Веригин вспомнил, что на дворе суббота, и, значит, побудку сыграли на час раньше, а он бессовестно проспал, да хоть бы снилось что-то стоящее, а то ерунда какая-то, и он попенял Медовикову:
— Что же ты меня раньше не поднял?
— Я уже в третий раз прихожу, — сказал Медовиков, усмехаясь как-то странно, одним голосом. — Да вы спать горазды.
— Горазд не горазд, а порядок один для всех. Матросы, чего доброго, подумают — белоручка.
— Матросам думать некогда — они белье стирали.
Веригин проворно спрыгнул на палубу, натянул брюки, набросил рабочий кителек — неудобно все-таки перед подчиненным разгуливать в трусах и тельняшке, — провел по вихрам ладонью.
— Ветошь, соду и мыло уже получили, — глядя в сторону, чтобы не мешать одеваться Веригину, говорил Медовиков. — Сегодня в расходе никого нет. Может, пошлем прибираться в башню кроме замочных еще и наводчиков?
— Добро, — почти не вникая в смысл того, что говорил Медовиков, согласился Веригин. Впрочем, вникать особой надобности не было: Медовиков предлагал дело. — А с остальной приборкой не напортачим? Старпом сам будет принимать.
— Управимся в лучшем виде. Я объявил Остапенко наряд вне очереди.
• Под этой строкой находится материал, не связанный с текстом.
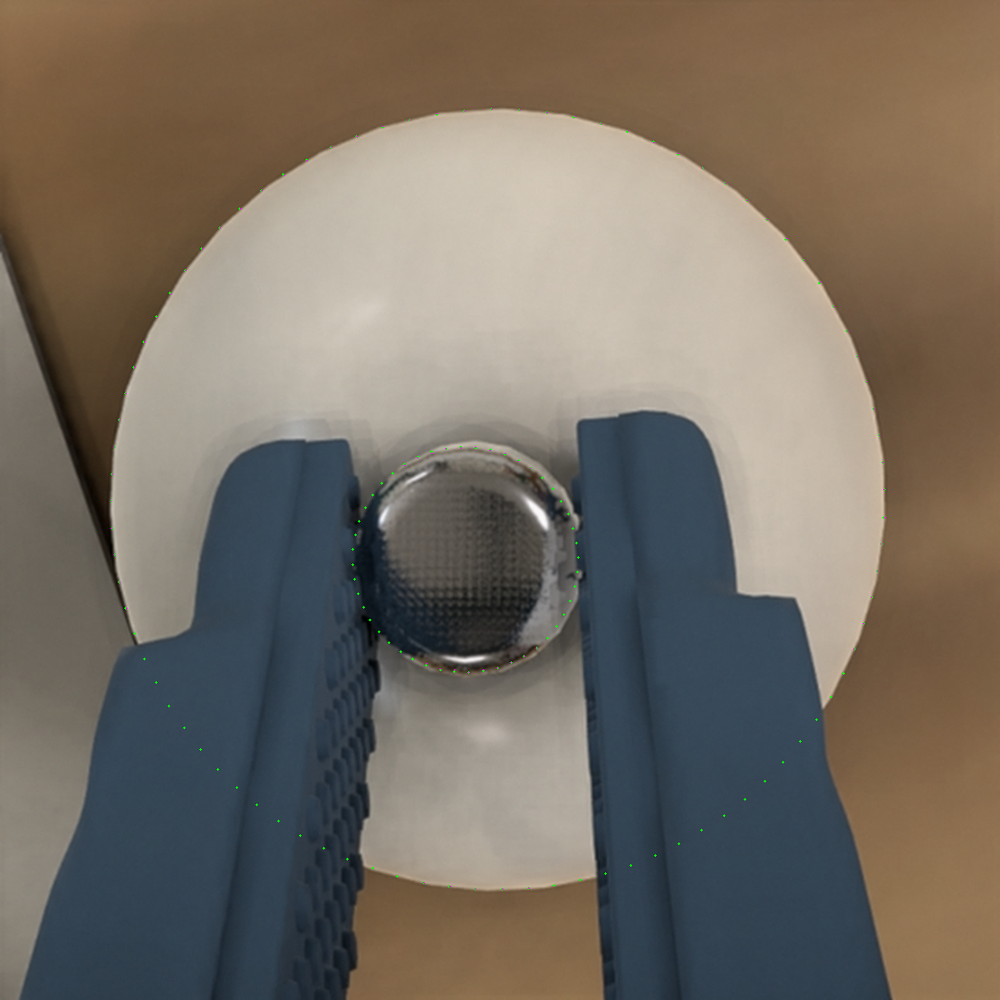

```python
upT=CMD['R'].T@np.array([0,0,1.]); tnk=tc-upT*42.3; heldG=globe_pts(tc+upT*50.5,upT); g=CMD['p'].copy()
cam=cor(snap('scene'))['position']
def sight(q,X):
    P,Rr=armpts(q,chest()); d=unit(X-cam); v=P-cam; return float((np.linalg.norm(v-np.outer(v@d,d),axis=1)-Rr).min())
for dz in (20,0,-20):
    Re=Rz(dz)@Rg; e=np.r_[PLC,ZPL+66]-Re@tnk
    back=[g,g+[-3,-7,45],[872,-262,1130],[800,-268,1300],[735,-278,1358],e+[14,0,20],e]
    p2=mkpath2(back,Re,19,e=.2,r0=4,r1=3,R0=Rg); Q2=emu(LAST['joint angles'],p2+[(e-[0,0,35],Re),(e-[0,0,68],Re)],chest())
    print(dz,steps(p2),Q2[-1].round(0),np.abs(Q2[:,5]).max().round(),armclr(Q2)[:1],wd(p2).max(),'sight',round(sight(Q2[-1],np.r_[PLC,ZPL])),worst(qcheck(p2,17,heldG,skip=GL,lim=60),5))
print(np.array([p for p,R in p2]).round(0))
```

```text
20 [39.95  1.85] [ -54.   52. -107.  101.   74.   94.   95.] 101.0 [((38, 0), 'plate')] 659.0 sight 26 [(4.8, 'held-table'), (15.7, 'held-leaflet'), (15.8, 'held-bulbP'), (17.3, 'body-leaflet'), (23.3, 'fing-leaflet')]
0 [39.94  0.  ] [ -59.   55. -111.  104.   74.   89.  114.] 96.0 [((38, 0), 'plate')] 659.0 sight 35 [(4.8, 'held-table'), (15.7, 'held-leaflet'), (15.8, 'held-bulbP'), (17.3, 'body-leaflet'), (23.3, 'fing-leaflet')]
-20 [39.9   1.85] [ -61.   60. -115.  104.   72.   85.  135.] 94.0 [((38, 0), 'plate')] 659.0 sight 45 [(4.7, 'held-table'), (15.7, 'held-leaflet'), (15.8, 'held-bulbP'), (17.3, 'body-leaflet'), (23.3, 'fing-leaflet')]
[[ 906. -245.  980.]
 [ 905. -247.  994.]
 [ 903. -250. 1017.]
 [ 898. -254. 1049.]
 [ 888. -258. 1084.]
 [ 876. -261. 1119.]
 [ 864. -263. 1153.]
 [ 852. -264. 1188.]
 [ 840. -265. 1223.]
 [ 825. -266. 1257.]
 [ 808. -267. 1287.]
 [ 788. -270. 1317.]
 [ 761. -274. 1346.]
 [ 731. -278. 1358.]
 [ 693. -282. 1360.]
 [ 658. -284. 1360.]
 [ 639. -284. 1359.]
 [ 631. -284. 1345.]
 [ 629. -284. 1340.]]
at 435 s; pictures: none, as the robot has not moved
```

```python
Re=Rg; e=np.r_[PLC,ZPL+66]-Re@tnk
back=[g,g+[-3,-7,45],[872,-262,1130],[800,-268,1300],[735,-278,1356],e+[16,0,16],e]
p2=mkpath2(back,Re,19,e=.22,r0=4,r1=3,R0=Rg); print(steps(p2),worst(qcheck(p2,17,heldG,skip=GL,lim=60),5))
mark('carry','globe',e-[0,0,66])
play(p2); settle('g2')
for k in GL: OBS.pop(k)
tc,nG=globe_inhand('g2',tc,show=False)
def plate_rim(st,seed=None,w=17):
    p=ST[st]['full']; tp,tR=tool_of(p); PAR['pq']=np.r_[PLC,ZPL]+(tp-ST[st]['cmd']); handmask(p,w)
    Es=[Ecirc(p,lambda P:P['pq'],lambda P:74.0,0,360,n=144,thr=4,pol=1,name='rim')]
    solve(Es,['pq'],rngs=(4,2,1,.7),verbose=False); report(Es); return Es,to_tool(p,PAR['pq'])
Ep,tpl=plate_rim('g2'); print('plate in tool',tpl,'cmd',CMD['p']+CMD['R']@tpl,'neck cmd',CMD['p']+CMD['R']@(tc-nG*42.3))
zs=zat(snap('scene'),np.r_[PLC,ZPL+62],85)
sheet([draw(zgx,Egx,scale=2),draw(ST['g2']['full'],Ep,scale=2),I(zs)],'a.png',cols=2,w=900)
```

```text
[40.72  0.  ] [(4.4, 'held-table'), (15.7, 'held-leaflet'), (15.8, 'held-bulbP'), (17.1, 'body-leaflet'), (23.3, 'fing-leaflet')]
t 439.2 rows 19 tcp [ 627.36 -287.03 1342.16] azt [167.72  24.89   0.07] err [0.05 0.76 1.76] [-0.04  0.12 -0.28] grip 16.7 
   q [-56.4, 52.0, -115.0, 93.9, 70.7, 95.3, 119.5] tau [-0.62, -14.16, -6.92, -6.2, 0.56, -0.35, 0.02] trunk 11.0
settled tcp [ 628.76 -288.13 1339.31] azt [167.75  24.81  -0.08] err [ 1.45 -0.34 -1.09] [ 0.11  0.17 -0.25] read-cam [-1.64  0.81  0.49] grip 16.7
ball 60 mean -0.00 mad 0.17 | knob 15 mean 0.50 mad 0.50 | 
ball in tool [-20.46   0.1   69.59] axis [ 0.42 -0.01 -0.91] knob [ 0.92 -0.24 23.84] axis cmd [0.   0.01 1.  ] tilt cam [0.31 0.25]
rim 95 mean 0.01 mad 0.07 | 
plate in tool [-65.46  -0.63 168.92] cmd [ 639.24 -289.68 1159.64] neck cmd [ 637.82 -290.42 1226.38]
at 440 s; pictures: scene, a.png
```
«Опять Остапенко», — Веригин поморщился, не хотелось ему пока трогать этого матроса, но и перечить Медовикову было не с руки — только что помирились. Спросил так, чтобы только спросить:
— За что?
— Разговорчив стал. Почувствовал, что вы ему мирволите.
— Может, ограничимся выговором?
— Воля ваша, — сухо промолвил Медовиков, тем самым как бы давая понять, что Веригин может и отменить наказание, а он, Медовиков, может и смолчать, но тем не менее он все-таки считает, что мирволить никому, в том числе и Остапенко, не следует.
Веригин не прочь был бы и отменить приказание Медовикова — в конце концов всякий сверчок знай свой шесток, — но препираться каждый раз со своим старшиной огневой команды?.. И он только сказал:
— Ну ладно, наказал и наказал. Что еще?
— Пока все. Списки на увольнение подам сразу после обеда.
— Приготовь пораньше. После обеда мне надо по делам на берег отлучиться.
Дела — это Варька со своим письмом и милой, но в общем-то и не такой уж и милой, угрозой приехать. Веригин все еще решал, как лучше поступить, хотя и знал, что поступит так, как того хочется Варьке.
Медовиков не уходил, чего-то ждал, и Веригин догадался, что тот тоже собрался на берег, хотел было сказать, что отпустит завтра на целый день, но сообразил, что может разрушить Медовикову компанию, и передумал.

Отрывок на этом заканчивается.